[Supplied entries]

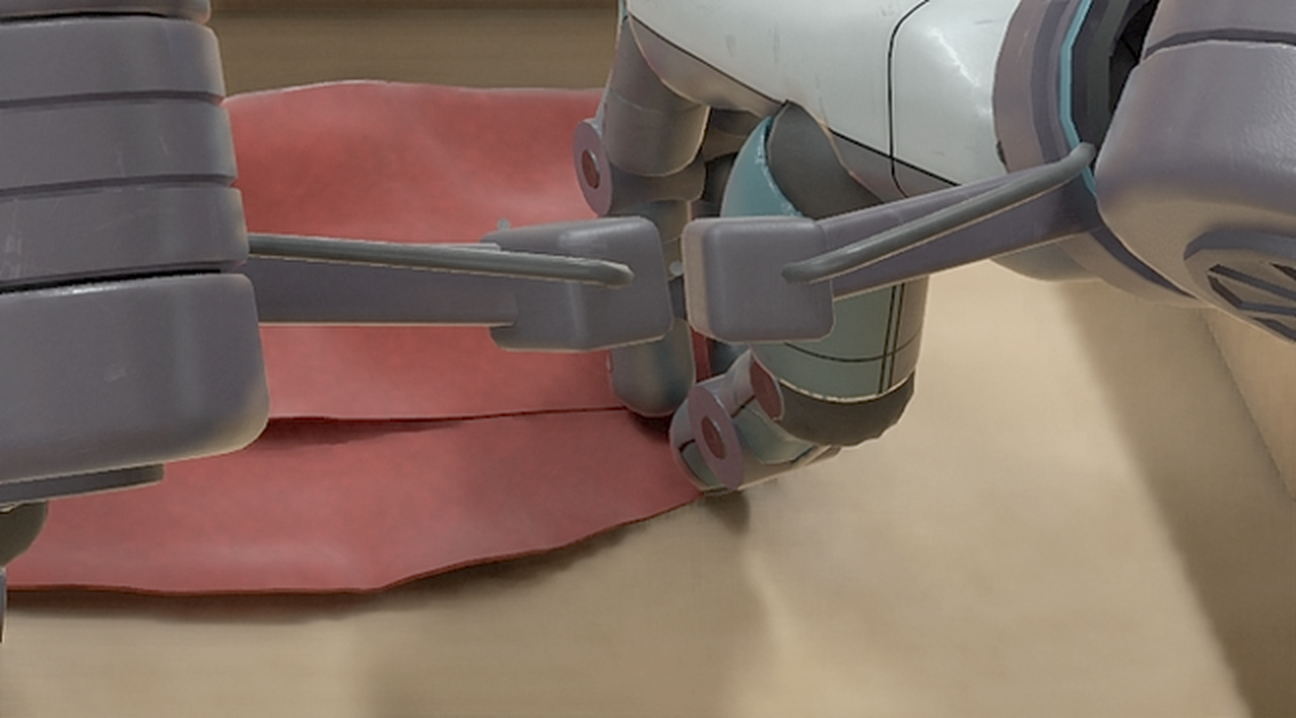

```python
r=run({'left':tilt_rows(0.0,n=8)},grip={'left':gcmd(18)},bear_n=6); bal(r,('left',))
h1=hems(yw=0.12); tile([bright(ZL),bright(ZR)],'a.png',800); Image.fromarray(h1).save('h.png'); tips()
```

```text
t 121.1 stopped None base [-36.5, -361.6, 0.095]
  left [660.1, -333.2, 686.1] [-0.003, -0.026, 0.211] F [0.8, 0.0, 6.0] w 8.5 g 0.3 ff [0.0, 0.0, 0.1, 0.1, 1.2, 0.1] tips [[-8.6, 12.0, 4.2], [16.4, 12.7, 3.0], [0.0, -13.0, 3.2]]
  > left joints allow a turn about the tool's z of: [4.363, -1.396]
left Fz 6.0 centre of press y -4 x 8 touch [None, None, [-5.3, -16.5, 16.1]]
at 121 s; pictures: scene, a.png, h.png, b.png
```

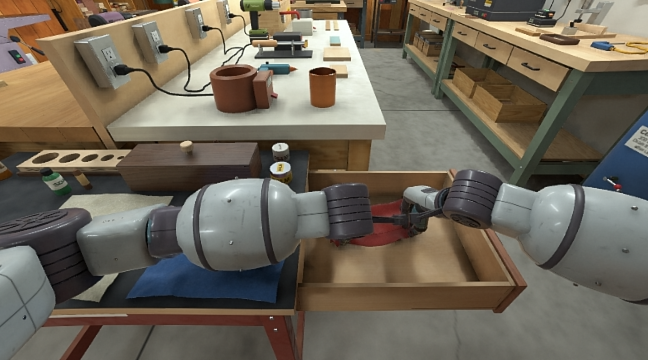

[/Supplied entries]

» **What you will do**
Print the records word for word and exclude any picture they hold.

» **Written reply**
```python
r=run({'left':tilt_rows(0.0,n=8)},grip={'left':gcmd(18)},bear_n=6); bal(r,('left',))
h1=hems(yw=0.12); tile([bright(ZL),bright(ZR)],'a.png',800); Image.fromarray(h1).save('h.png'); tips()
```

```text
t 121.1 stopped None base [-36.5, -361.6, 0.095]
  left [660.1, -333.2, 686.1] [-0.003, -0.026, 0.211] F [0.8, 0.0, 6.0] w 8.5 g 0.3 ff [0.0, 0.0, 0.1, 0.1, 1.2, 0.1] tips [[-8.6, 12.0, 4.2], [16.4, 12.7, 3.0], [0.0, -13.0, 3.2]]
  > left joints allow a turn about the tool's z of: [4.363, -1.396]
left Fz 6.0 centre of press y -4 x 8 touch [None, None, [-5.3, -16.5, 16.1]]
at 121 s; pictures: scene, a.png, h.png, b.png
```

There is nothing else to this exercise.